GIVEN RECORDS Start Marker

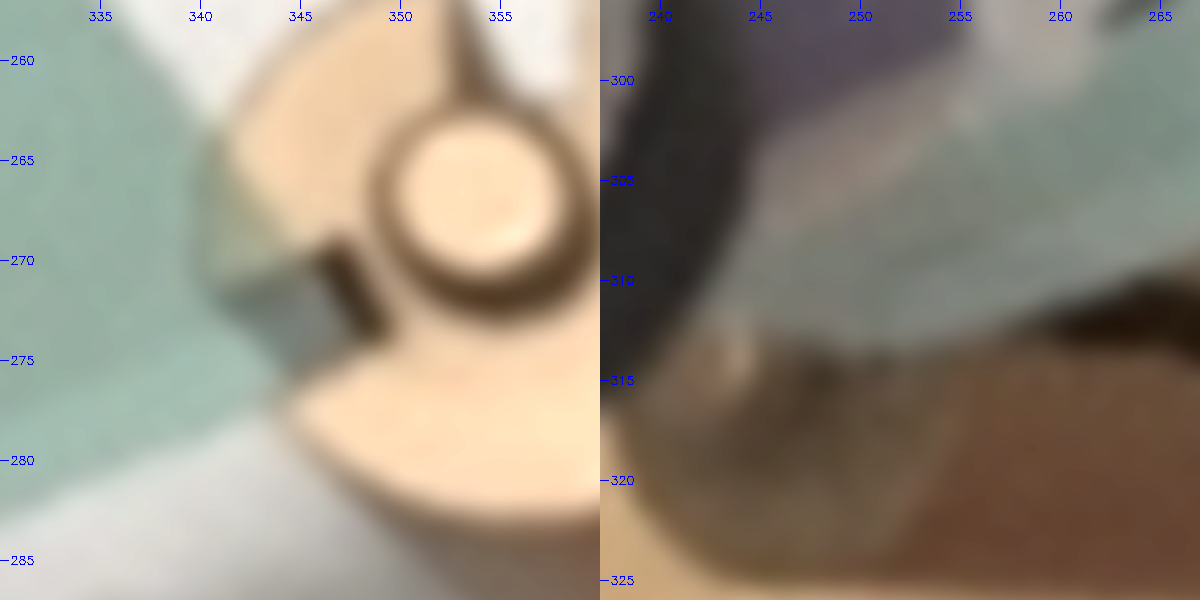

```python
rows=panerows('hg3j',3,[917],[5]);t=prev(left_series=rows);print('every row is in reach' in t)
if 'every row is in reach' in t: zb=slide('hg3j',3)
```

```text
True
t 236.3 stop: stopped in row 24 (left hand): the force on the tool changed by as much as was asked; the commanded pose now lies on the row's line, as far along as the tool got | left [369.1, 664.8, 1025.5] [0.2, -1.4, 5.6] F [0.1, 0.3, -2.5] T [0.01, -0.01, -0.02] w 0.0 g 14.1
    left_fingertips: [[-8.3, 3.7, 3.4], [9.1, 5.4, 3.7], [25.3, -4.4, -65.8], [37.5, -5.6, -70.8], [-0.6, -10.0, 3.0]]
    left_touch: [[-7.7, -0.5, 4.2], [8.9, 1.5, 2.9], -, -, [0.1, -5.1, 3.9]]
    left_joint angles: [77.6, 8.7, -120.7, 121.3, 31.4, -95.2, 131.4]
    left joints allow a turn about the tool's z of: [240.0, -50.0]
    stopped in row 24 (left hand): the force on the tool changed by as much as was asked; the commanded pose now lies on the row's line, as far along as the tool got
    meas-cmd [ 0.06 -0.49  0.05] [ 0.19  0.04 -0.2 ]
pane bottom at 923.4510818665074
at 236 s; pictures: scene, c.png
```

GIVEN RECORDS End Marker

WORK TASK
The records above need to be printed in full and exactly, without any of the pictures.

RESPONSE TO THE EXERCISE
```python
rows=panerows('hg3j',3,[917],[5]);t=prev(left_series=rows);print('every row is in reach' in t)
if 'every row is in reach' in t: zb=slide('hg3j',3)
```

```text
True
t 236.3 stop: stopped in row 24 (left hand): the force on the tool changed by as much as was asked; the commanded pose now lies on the row's line, as far along as the tool got | left [369.1, 664.8, 1025.5] [0.2, -1.4, 5.6] F [0.1, 0.3, -2.5] T [0.01, -0.01, -0.02] w 0.0 g 14.1
    left_fingertips: [[-8.3, 3.7, 3.4], [9.1, 5.4, 3.7], [25.3, -4.4, -65.8], [37.5, -5.6, -70.8], [-0.6, -10.0, 3.0]]
    left_touch: [[-7.7, -0.5, 4.2], [8.9, 1.5, 2.9], -, -, [0.1, -5.1, 3.9]]
    left_joint angles: [77.6, 8.7, -120.7, 121.3, 31.4, -95.2, 131.4]
    left joints allow a turn about the tool's z of: [240.0, -50.0]
    stopped in row 24 (left hand): the force on the tool changed by as much as was asked; the commanded pose now lies on the row's line, as far along as the tool got
    meas-cmd [ 0.06 -0.49  0.05] [ 0.19  0.04 -0.2 ]
pane bottom at 923.4510818665074
at 236 s; pictures: scene, c.png
```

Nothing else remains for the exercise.